Hay que reconocer que la labor policial mejora las condiciones sociales. Cuando desaparecen las drogas y la violencia de las calles, la gente tiende a vivir en armonía con la nueva imagen de la comunidad. Pero, en realidad, reformar la sociedad no está al alcance de los cuerpos de policía.
Sin importar dónde viva cada quien, la maldad se esconde bajo una fachada de civismo. Así pues, se necesita la protección de la Policía. Es cierto que se ha sabido de agentes acusados de brutalidad, corrupción, pasividad, y abuso de poder, incidentes cuya gravedad varía de un país a otro, pero ¿qué hacer si no hubiera Policía? ¿Acaso no es cierto que, por lo general, las fuerzas del orden prestan valiosos servicios?
El temor a la corrupción policial, a veces sentirse protegido por la Policía parece una ingenuidad, sobre todo cuando se hacen públicos casos de corrupción policial, me decía un amigo ¿qué vamos a esperar si un policía gana menos de C$700.00 al mes?, si le ofrecen un soborno ¿qué va hacer?

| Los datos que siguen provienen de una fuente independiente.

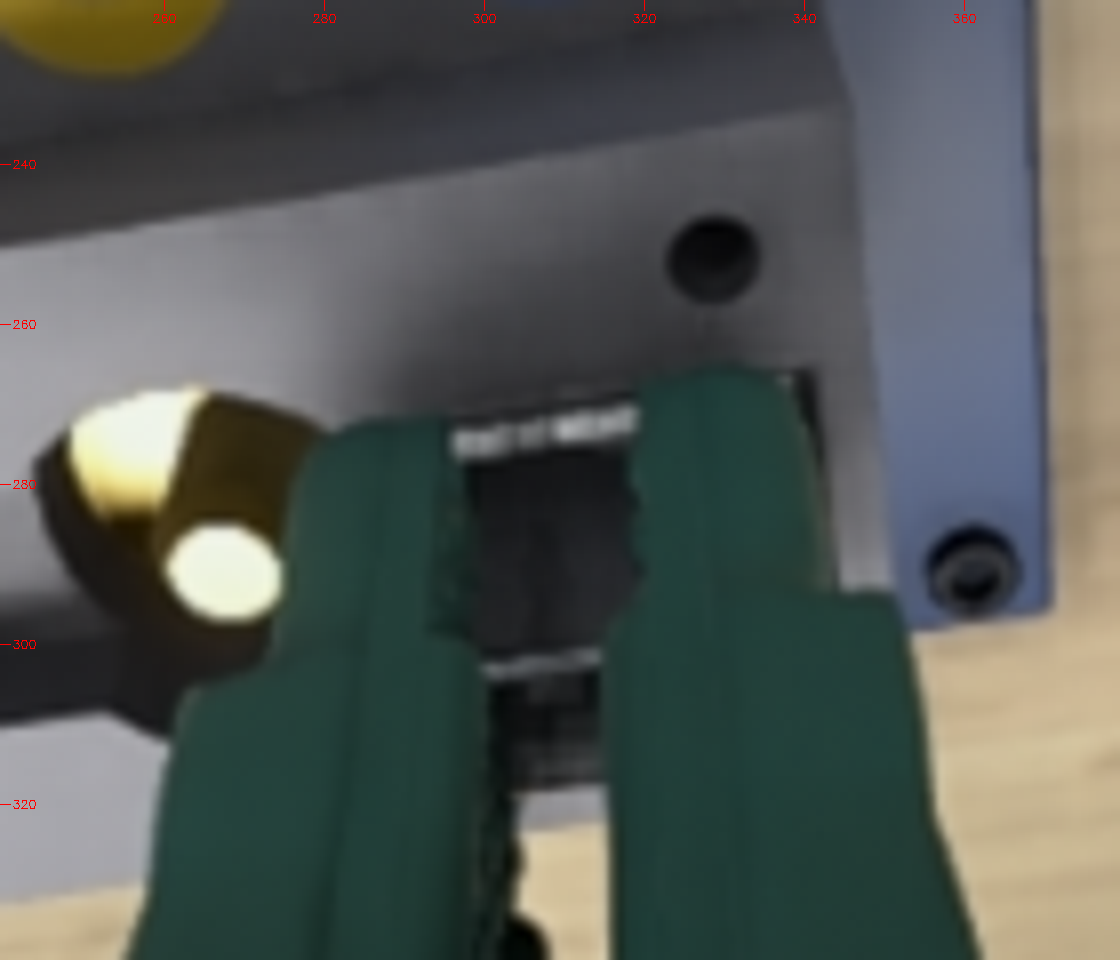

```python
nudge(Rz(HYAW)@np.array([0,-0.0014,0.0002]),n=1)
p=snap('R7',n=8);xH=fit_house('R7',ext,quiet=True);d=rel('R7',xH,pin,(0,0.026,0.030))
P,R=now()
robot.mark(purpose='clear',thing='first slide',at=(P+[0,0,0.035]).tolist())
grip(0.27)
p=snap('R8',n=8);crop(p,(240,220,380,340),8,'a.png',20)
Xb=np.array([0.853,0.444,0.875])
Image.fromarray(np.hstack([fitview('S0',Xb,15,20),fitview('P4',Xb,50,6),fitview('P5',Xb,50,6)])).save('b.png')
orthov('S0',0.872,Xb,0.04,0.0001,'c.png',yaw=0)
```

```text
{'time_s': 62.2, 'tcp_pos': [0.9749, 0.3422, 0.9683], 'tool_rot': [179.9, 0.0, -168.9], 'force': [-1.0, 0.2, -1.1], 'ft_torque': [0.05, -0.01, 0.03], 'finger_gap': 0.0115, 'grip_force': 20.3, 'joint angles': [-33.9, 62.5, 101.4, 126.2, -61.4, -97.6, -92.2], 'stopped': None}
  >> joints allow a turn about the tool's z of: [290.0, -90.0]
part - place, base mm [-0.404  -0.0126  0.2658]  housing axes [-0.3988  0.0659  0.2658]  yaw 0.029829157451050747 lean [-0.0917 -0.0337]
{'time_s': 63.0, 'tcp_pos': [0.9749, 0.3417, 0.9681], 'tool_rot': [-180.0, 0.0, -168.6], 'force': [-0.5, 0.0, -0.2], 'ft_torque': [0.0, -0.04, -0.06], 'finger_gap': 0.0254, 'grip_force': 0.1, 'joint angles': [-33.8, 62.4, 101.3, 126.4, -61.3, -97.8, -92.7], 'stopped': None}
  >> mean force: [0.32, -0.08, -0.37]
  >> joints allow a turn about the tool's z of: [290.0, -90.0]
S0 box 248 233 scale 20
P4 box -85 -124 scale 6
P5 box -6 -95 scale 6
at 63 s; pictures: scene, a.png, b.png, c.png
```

¿Qué magnitud alcanza la corrupción? La respuesta depende de quien conteste. Aunque la Policía brinda un servicio muy valioso, dista mucho de ser ideal.

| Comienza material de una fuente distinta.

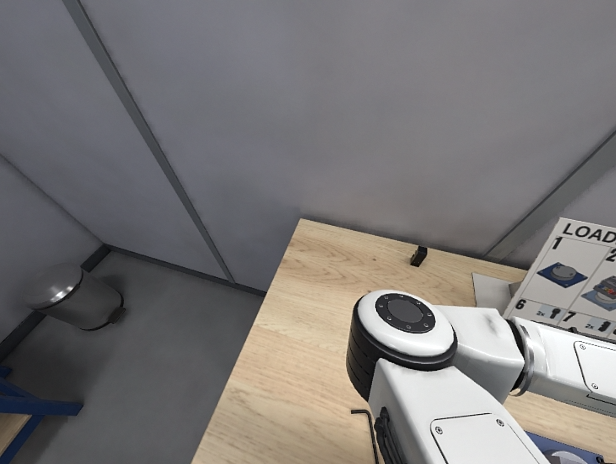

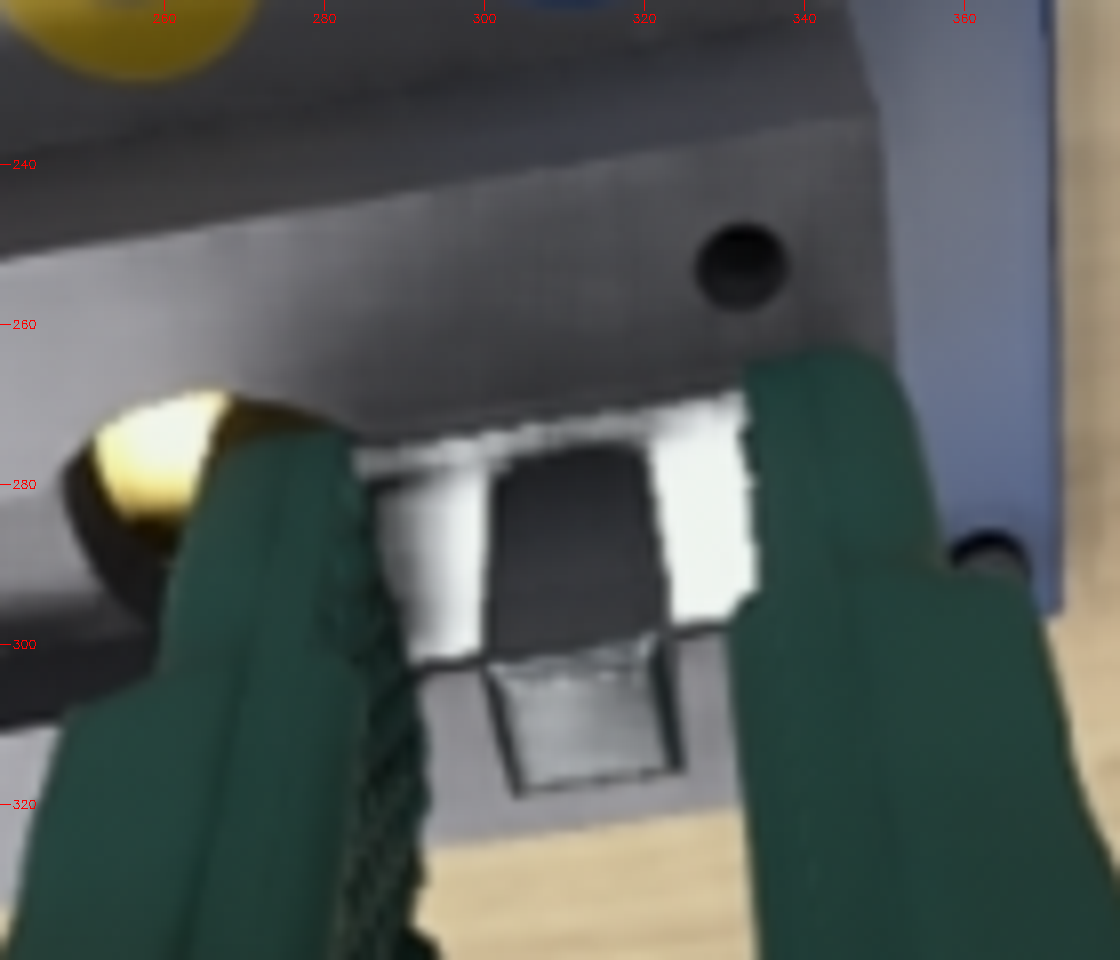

¿Puede esperarse algo mejor?, cuando la Policía no escatima esfuerzos en su labor, se producen resultados sorprendentes, ¿cómo sería si se le asignara una mejor partida presupuestaria?, seguro estoy que la población será la ganadora.
Tal vez los culpemos de “flojera” como imperio que reacciona muy mal ante la inconsistencia de sus aliados y protegidos. Pero los Estados Unidos de Norteamérica nos han ayudado económicamente a través de nuestra historia como ningún otro país lo ha hecho.

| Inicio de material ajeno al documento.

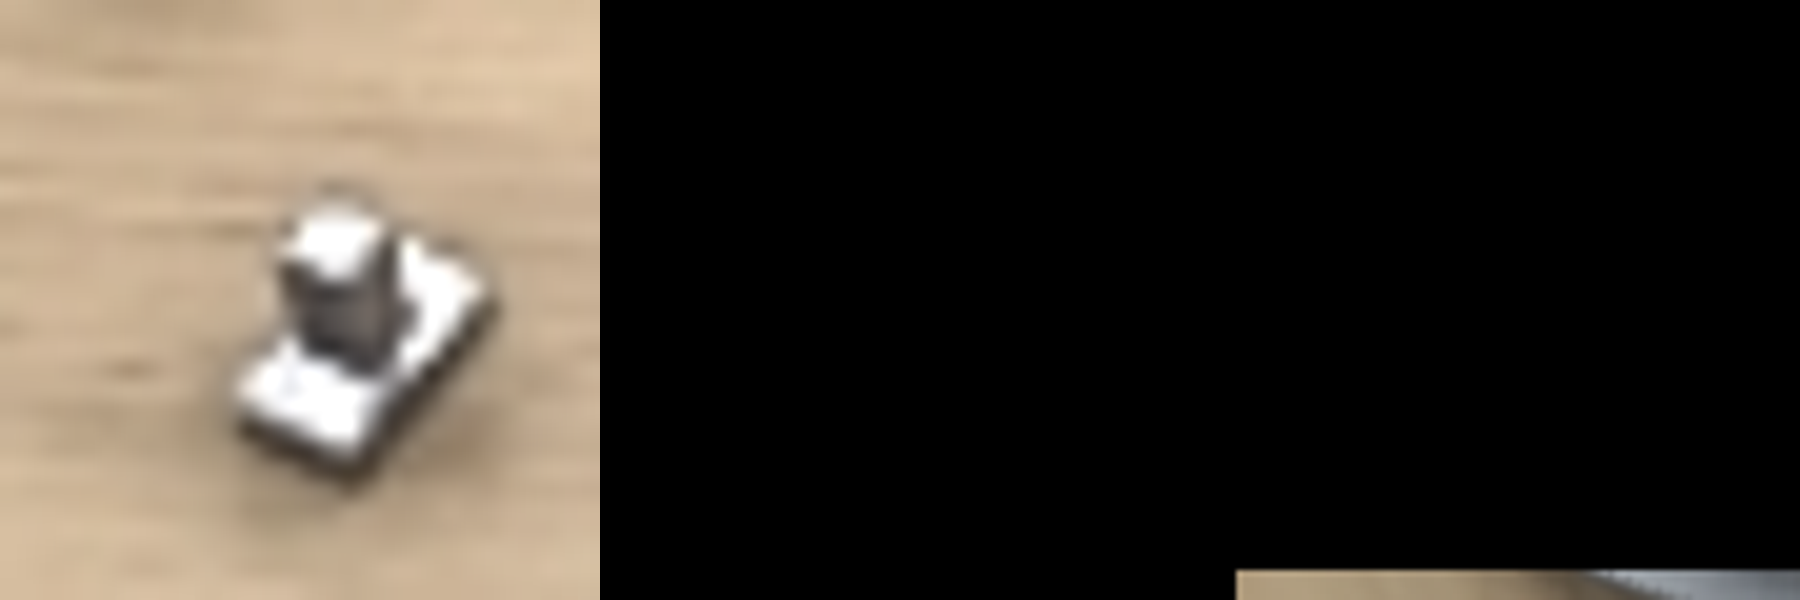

Respecto al resentimiento que hay en algunos países hacia EE.UU. y que ha desatado hechos de violencia como los del 11 de septiembre del 2001, Jimmy Carter subrayó: “Hay una sensación de que EE.UU. se volvió demasiado arrogante, demasiado dominante, demasiado egocéntrico, orgullosos de nuestra opulencia, que creemos que merecemos ser la nación más rica, poderosa e influyente del mundo”.
Que pecado mortal el de los EE.UU. que por ser rico y los envidian y por ser fuertes y les molesta, es el único país del planeta que su afán es ayudar a todos los pueblos del mundo, sin distingos de ninguna clase, no son enemigos de la humanidad señor Carter.
El autor es especialista en tributación.